Later, Epstein’s estate released a copy of a card matching the Journal’s description. Trump and the White House have continued to insist that the card is fake.
The judge’s ruling did not address whether Trump actually authored the card.
Because Trump came “nowhere close” to satisfying the actual malice requirement, Gayles said he would not resolve factual disputes over the article’s truth, writing that “whether President Trump was the author of the Letter or Epstein’s friend are questions of fact that cannot be determined at this stage of the litigation.”
Gayles, who was appointed in 2014 by then-President Barack Obama, dismissed the case "without prejudice," allowing Trump the opportunity to try again.
Citing legal precedent, the judge gave him two weeks to submit an amended complaint, and Trump’s legal team said they would, in order to hold accountable “those who traffic in Fake News to mislead the American People.”
“We are pleased with the judge’s decision to dismiss this complaint.
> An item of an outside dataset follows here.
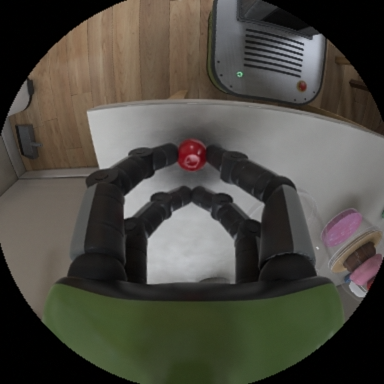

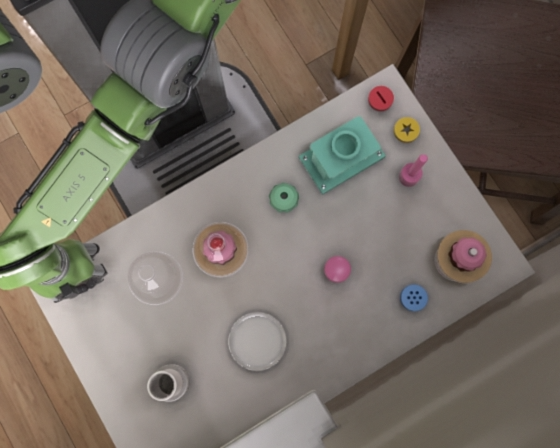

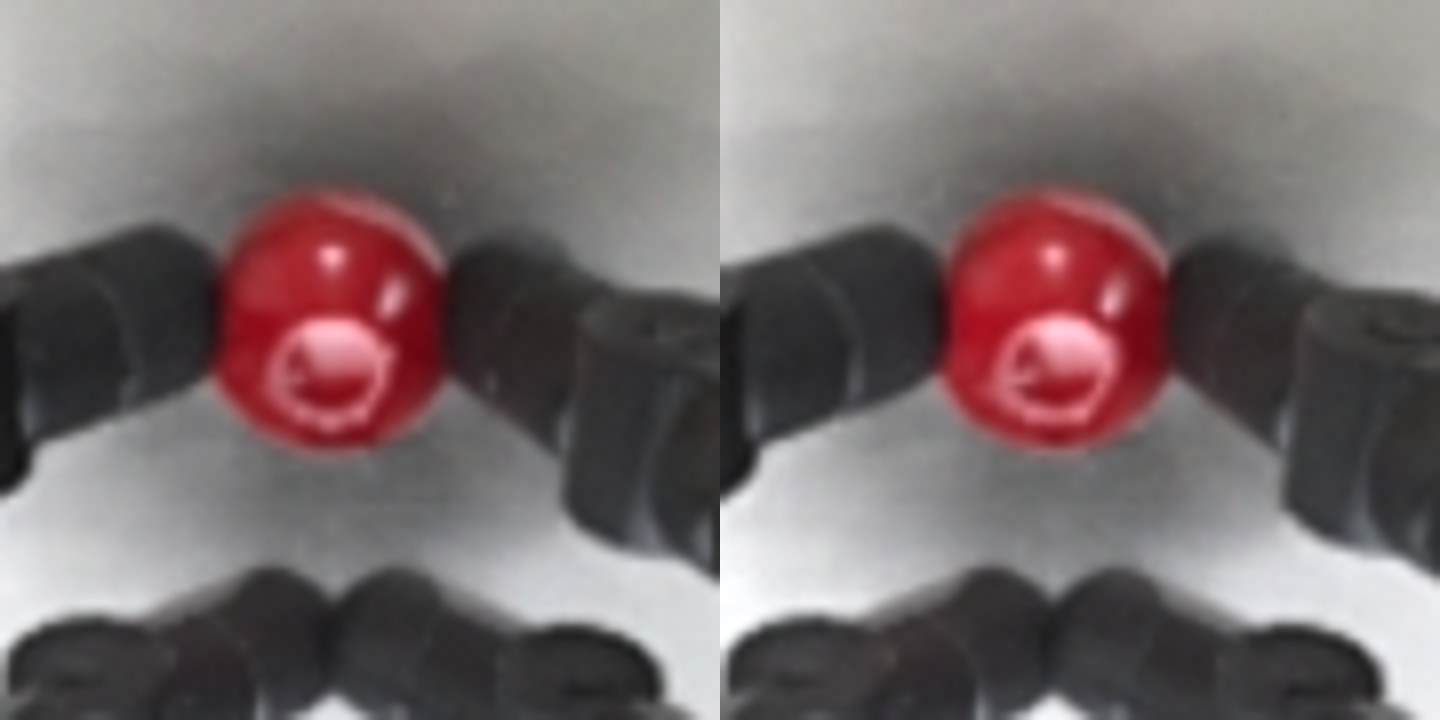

We stand behind the reliability, rigor and accuracy of The Wall Street Journal’s reporting," a representative for Dow Jones & Co., the Journal’s publisher, responded.
Trump and Epstein were part of the same social circle for more than a decade before their relationship ended in the early 2000s.
Trump has said the split happened because he viewed Epstein as a "creep" and believed he had taken staff members, including young women, from Mar-a-Lago.
In testimony before the House Oversight Committee earlier this year, former President Bill Clinton also said he had spoken with Trump about Epstein “20-something years ago,” recalling that Trump told him: "we had some great times together over the years, but we fell out all because of a real estate deal.”
Epstein, a wealthy financier with extensive political connections, pleaded guilty in 2008 to soliciting a minor and died in jail in 2019 while awaiting trial on sex-trafficking charges.
The FBI and Justice Department has said he preyed on over 1,000 women and girls.
Trump has not been charged with any crime related to Epstein and has denied wrongdoing.